NEW YORK (Reuters) – CME Group Inc said on Monday it will launch futures on 20-year U.S. Treasury bonds on March 7, pending regulatory review, to help investors better manage their U.S. Treasury curve exposure.
The U.S. Treasury Department reintroduced 20-year bonds in May 2020 and increased securities auction sizes across a range of maturities to raise cash to meet record government borrowing needs at the beginning of the COVID-19 outbreak.
Total issuance since March 2020 of 20-year Treasury bonds, which the government had phased out in 1986, has been over $450 billion, creating customer demand for a new product that establishes 20-year yield exposure, said Agha Mirza, global head of rates and OTC products at CME.
“The introduction of a futures contract on the U.S. Treasury’s 20-Year bond responds directly to market need for a hedging tool at a time when managing U.S. Treasury market risk is more important than ever,” Mirza said.
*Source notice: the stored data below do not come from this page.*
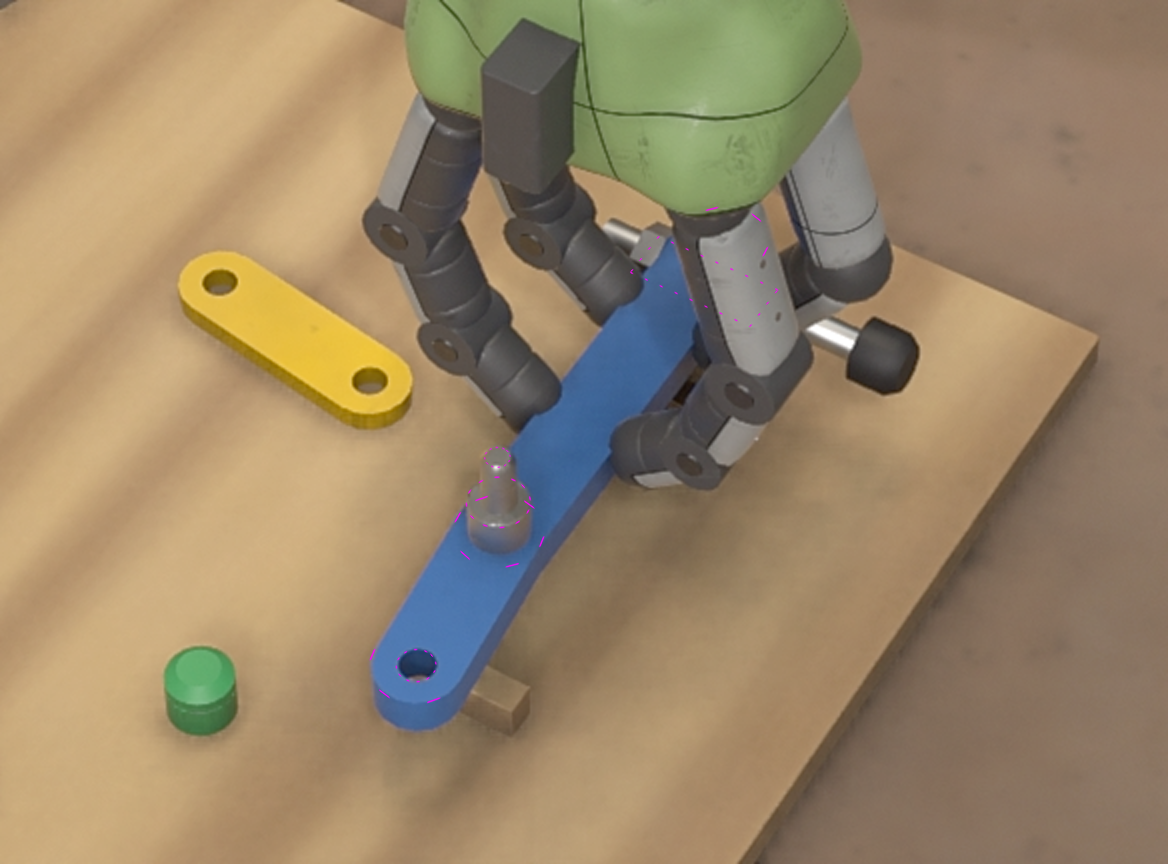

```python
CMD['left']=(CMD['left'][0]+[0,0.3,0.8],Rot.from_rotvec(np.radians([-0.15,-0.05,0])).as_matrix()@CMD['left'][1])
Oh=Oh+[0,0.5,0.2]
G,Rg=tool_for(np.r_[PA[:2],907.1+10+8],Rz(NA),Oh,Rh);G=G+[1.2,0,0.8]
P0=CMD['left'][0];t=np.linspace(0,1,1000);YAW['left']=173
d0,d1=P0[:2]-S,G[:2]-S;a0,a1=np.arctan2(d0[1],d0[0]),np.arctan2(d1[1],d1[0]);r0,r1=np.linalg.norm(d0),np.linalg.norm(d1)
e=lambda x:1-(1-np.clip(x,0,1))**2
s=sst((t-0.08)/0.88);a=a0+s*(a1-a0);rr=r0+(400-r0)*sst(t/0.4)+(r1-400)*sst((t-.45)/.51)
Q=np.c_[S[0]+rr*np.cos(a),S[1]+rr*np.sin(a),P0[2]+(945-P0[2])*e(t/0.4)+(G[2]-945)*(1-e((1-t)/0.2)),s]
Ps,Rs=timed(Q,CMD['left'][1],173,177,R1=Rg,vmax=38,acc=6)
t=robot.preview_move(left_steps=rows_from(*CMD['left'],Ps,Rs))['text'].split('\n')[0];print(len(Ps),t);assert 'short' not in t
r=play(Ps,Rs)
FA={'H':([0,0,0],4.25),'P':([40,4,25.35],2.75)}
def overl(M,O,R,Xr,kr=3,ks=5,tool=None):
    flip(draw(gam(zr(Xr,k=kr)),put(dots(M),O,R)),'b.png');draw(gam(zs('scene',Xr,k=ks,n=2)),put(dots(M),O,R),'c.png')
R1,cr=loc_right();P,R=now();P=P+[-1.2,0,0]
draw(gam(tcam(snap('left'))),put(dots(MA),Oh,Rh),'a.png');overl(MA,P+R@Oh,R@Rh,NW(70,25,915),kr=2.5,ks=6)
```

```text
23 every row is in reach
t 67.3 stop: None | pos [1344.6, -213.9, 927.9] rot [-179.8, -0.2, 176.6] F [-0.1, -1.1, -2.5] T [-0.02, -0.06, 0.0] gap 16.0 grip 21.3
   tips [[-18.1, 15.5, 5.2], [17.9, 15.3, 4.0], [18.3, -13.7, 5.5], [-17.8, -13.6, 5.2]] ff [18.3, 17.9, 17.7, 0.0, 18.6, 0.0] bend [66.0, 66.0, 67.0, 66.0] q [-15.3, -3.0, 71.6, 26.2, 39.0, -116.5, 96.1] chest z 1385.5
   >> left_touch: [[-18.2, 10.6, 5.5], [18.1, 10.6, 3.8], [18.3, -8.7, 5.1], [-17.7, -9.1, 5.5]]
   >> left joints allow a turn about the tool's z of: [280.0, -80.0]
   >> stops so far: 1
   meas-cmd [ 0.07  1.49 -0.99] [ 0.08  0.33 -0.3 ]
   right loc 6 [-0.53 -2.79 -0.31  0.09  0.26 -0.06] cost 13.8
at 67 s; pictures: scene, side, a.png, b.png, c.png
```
A 20-year bond future could boost demand for the maturity by offering investors an easier way to hedge the debt, or to speculate on its future yield moves.
The Treasury Department has said it plans to reduce auction sizes of seven-year and 20-year bonds more than other maturities to address supply and demand dynamics of the Treasuries.
CME’s 20-year U.S. Treasury Bond futures will allow for delivery of original issue 20-year Treasury bonds with remaining terms to maturity at delivery of at least 19 years 2 months and not more than 20 years, the exchange and clearinghouse operator said.
Chicago-based CME said its existing suite of Treasury futures and options grew more than 15% year-over-year in 2021 to a record 4.5 million average daily volume.